The venue received a $4 million upgrade in 2010, with separate facilities built for the Rockhampton Greyhound Racing Club.

A new communications tower was completed at Callaghan Park in 2003, which currently hosts media and race officials.

== Media ==
The media's coverage of events at Callaghan Park extends back to 1936 when local radio station 4RO was granted permission to broadcast the description of races.

Races are now broadcast by Radio TAB and are televised by Sky Racing, with Callaghan Park-based race caller Russell Leonard also appearing in a weekly segment on WIN News Central Queensland on WIN Television.

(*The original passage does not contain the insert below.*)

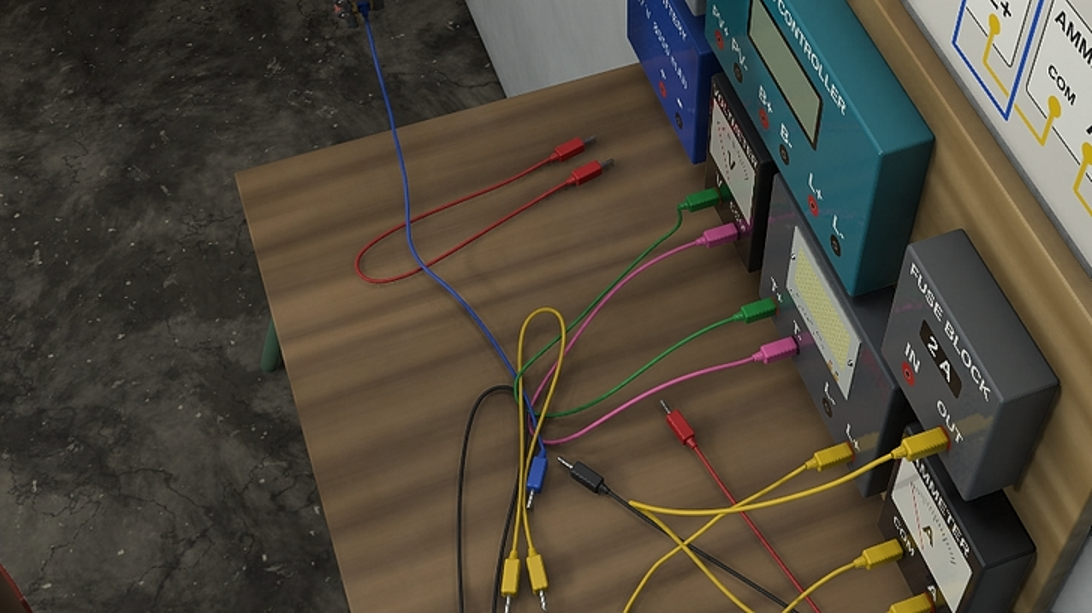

Callaghan Park was used as a filming location in 2014 for the Australian feature film, Broke which starred Steve Bastoni, Brendan Cowell and Max Cullen.

== In the news ==
=== 1912 monoplane incident ===
In 1912, Callaghan Park hosted a race between a car and a Bleriot monoplane, piloted by American aviation pioneer Arthur Burr Stone which took place in front of a crowd of 7000 people. The plane made a forced landing at the nearby cricket ground, which caused damage to the aircraft.

=== 1983 Kerrisk case ===
Callaghan Park continues to play a role in an ongoing Rockhampton missing person case, being the last place bookmaker's penciller Bradley Richard Kerrisk, aged 30, was last seen before he went missing in June 1983. He was believed to have been carrying a large amount of money at the time he disappeared.

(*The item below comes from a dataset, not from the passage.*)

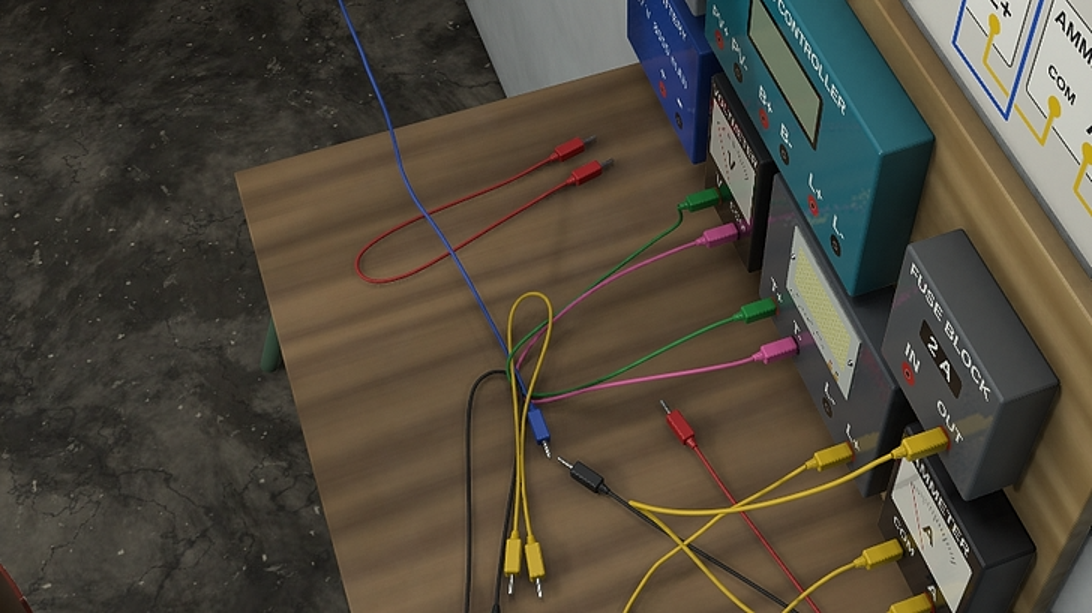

According to police, the reported sighting of Kerrisk was of him entering his Ford Telstar sedan at Callaghan Park. The car was later found parked outside a pub in Port Curtis, but Kerrisk was never seen again. A $250,000 reward remains on offer from the Queensland Police Service for information which leads to the apprehension and conviction of those responsible for Kerrisk's disappearance and suspected murder.

=== 1990 drugs raid ===
Police searched the jockey's room at Callaghan Park in February 1990 in what was believed to have been the first raid of its kind in Australia. Acting on information received, police searched twenty-four jockeys and their belongings for cannabis and other illegal substances. However, no drugs were found. The Rockhampton Jockeys Association said they weren't aware of any drug misuse at the race meeting and were happy to cooperate with police conducting the search.

=== Flood events ===
Owing to its low-lying location, flooding of the nearby Fitzroy River has inundated the racecourse and associated infrastructure at Callaghan Park numerous times since it opened in 1898. Eleven race meetings were cancelled due to the 2010-2011 Queensland floods.

== Community events ==
As the venue is available for hire, Callaghan Park is often used for other non-racing related community events including New Year's Eve celebrations and the CQ Mega Lifestyle Expo.